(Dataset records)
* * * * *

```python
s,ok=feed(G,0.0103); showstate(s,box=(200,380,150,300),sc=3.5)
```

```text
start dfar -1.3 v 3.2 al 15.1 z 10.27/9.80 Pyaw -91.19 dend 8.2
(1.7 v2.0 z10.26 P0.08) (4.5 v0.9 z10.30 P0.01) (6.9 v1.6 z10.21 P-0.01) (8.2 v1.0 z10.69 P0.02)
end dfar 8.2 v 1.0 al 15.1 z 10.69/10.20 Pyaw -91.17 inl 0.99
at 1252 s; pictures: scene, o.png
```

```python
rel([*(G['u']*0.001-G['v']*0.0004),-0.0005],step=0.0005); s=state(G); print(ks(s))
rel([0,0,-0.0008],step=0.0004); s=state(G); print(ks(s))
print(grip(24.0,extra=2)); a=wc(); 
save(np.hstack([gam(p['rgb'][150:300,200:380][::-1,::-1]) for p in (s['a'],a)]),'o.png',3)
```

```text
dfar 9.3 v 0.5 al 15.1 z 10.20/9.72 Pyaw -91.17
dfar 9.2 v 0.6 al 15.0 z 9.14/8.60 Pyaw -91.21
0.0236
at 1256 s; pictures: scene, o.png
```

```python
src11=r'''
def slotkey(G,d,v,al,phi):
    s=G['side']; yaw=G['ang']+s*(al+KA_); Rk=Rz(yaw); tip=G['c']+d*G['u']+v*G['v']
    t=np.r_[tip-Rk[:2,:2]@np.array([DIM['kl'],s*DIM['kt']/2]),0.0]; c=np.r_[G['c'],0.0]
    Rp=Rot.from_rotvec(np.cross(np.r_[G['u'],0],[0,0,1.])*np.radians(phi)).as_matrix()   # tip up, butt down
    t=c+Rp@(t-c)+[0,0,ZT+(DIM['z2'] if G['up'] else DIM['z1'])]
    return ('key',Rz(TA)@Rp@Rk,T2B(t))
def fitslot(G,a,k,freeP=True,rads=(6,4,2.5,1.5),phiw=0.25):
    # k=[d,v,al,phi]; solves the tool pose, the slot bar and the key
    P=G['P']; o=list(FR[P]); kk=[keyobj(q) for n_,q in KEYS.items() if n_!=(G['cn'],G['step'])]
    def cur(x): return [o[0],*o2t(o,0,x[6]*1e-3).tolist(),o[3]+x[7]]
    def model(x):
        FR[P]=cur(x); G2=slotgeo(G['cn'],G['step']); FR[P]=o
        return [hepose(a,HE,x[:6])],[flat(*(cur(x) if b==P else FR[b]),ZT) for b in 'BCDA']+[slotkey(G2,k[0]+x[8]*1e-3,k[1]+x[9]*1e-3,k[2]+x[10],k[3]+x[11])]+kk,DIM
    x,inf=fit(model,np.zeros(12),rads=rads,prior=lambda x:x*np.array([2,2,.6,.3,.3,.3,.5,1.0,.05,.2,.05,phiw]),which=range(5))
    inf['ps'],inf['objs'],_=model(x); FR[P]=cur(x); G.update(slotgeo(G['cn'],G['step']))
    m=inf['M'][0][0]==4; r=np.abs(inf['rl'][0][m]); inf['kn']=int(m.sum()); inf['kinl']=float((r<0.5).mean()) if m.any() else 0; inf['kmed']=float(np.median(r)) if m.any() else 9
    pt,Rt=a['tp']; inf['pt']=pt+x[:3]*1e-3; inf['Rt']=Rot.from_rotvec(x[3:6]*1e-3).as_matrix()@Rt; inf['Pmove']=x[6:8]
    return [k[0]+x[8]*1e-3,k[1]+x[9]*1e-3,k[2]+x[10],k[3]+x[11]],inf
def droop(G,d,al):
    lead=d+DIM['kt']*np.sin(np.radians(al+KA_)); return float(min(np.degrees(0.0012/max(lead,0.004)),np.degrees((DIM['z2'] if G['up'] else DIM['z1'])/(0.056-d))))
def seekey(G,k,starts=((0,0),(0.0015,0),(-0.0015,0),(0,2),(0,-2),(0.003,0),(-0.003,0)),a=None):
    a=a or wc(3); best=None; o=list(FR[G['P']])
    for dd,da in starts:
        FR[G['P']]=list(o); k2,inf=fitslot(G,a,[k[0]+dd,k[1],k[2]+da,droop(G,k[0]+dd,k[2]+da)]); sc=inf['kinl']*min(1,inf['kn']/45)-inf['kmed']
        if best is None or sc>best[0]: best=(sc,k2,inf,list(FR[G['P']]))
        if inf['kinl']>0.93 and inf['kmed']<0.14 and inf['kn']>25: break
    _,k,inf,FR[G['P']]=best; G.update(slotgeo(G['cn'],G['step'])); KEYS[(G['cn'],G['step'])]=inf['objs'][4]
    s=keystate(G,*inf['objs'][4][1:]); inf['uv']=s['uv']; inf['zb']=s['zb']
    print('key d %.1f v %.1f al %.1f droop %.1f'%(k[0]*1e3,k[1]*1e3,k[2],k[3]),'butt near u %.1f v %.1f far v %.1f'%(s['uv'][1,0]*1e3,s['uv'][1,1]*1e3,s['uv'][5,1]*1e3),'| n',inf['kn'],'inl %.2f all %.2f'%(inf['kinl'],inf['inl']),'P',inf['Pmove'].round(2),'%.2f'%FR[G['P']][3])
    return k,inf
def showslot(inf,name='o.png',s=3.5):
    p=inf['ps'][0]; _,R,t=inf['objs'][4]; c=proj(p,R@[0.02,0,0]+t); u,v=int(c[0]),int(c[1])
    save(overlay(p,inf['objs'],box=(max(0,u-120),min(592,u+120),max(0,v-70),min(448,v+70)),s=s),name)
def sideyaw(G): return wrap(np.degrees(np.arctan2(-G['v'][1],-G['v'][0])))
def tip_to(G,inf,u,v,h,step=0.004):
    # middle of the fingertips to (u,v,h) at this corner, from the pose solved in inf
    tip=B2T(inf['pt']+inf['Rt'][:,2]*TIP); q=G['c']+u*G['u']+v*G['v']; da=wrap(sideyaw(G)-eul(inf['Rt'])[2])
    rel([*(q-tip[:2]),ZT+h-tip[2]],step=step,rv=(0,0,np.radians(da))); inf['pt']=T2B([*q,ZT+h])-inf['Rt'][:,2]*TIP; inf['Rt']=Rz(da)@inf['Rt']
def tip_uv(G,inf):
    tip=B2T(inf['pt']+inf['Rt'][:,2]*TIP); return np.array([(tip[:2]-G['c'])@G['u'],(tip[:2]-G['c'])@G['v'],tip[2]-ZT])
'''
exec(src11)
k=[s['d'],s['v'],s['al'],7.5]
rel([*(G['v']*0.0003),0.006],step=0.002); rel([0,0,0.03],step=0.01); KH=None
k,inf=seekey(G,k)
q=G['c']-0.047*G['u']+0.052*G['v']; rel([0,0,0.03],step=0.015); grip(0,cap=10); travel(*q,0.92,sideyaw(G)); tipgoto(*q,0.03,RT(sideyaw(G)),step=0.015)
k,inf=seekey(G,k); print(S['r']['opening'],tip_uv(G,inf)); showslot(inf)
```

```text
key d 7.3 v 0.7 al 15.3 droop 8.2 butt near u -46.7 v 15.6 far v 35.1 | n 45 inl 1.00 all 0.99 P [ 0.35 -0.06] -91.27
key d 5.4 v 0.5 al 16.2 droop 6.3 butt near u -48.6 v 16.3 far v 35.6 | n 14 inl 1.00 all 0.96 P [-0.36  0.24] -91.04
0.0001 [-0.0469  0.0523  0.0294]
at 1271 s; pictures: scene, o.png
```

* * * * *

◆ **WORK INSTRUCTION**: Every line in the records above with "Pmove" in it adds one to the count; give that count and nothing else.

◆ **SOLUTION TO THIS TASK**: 2